Приземистая «Тойота» несла последнего живого «гастролера» в аэропорт.
— Короче, эти падлы всю братву зажмурили, конкретно. Только это не лохи, потому что лохи в Москву в это время улетели, а кто-то другой… Что?… Да, в Москву, в Москву, тута один из местных братанов узнавал: они в Москву, падлы такие, билеты брали… Что?… Да, все четверо, по ксивам… Что?… Кто мочил?… Клещ, сукой буду — не знаю! Но не лохи, реально!.. Клещ! С тобой Банзай говорить хочет… Что?… Да, я уже на самолет мчу, через два часа буду!
Вова медленно отнес трубку от расплющенного уха, опасливо посмотрел на нее и, задвинув антенну, аккуратно убрал в карман.
— Ну что ж за непруха-то такая, в натуре… — тихо и тоскливо, с жалостью к себе пробормотал он и задумчиво забарабанил пальцами по ручке двери.
Водитель со шрамом через левую щеку посмотрел на Вову с сочувствием.
ГЛАВА 18
— Елки-палки! Ну и дыра! Мишель, ты куда нас завез?

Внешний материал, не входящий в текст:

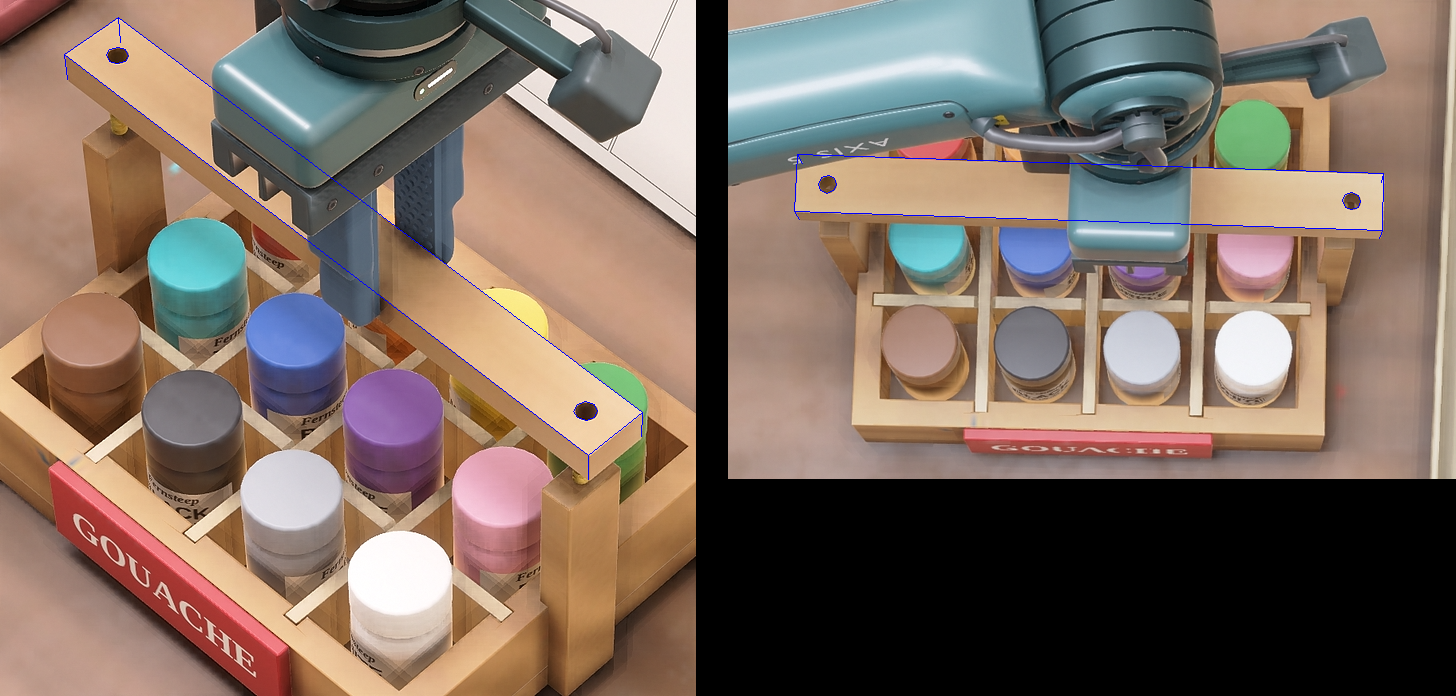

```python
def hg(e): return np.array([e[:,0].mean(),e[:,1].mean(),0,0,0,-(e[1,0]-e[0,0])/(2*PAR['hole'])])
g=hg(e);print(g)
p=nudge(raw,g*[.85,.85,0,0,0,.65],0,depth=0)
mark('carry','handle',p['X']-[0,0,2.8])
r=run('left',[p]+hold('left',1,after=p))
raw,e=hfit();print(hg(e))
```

Лелек вертел головой и сокрушенно цокал языком. Сокрушаться было от чего. Городок Чама, в который мы только что прилетели, был городком небольшим по любым меркам. Собственно говоря, и не городком даже, а скорее поселком городского типа. А если быть совсем точным, то и не поселком вовсе, а просто большой деревней со статусом города, маленьким аэродромчиком и несколькими угольными шахтами вокруг. Шахты, разумеется, были закрыты по причине перестройки и последующего строительства развитого капитализма.
Чама, когда-то людная, умирала — медленно, сопротивляясь, брякаясь, агонизируя, но оставалось ей жить уже не долго. И самолетик сюда летал уже не каждый день, а лишь дважды в неделю, и шедшие вверх и вниз по Шельде пассажирские и экскурсионно-прогулочные теплоходики к черным подгнившим сваям пристани подваливали все реже. Теперь многоцветье иллюминаторов и лихая танцевальная музыка, летящая над рекой с верхней палубы, проплывали мимо серого дряхлеющего поселка. Наверное, в таких вот провинциальных дырах жили ссыльные декабристы, народовольцы и прочие эсэры-эсдэки. Ну, с ними все понятно, нечего было супротив властей переть. Но вот местным-то за что такая напасть?…
— М-да… Жизнь пронеслась мимо, обдав грязью, — прокомментировал пейзаж Болек.
Конечно, вопрос Лелека был сугубо риторическим, потому что Миша еще перед посадкой объяснил, куда мы летим и что мы там будем делать.
Как оказалось, в Рудске он взял билеты вовсе не на Москву, как изначально планировалось, а на первый же рейс, вылетающий на восток — так что могла быть и не Чама, могла быть любая другая богом забытая точка…
То есть, на Москву он тоже билеты взял. Но лишь конспирации ради. Билеты на рейс в столицу он покупал в кассе, перекинувшись парой слов с девчушкой-диспетчером, поулыбавшись ей и вообще всячески постаравшись запомниться. А билеты до Чамы он брал у администратора, смурной дебелой тетки с жестяным перманентом, не отрывавшей покрасневших глаз от экранчика монитора. Оказывается, можно и вот так, вовсе и не в кассе, приобрести билеты на какой угодно рейс, если, конечно, остаются на него свободные места или не выкупленные за сколько-то там минут до вылета брони…
А в Чаму — какие брони? Смешно даже… Это оттуда, из Чамы, самолетик бывает всегда забит под завязку, поскольку дезертирует народ на «Большую землю», как грызуны от лесного пожара, таща с собой мебель, орущих младенцев и вторящих младенцам разномастных домашних животных.
В общем, в салоне мы были почти одни. Сидел только безотрывно глядящий в крошечный иллюминатор пожилой интеллигентного вида мужчина с седой эспаньолкой и старорежимной тростью, одетый в необмятый сатиновый ватник, смотревшийся на нем скорее как смокинг. Да еще спали, разбросав по узкому проходу ноги в грязноватых сбитых сапогах, трое работяг в тельняшках и толстых брезентовых робах.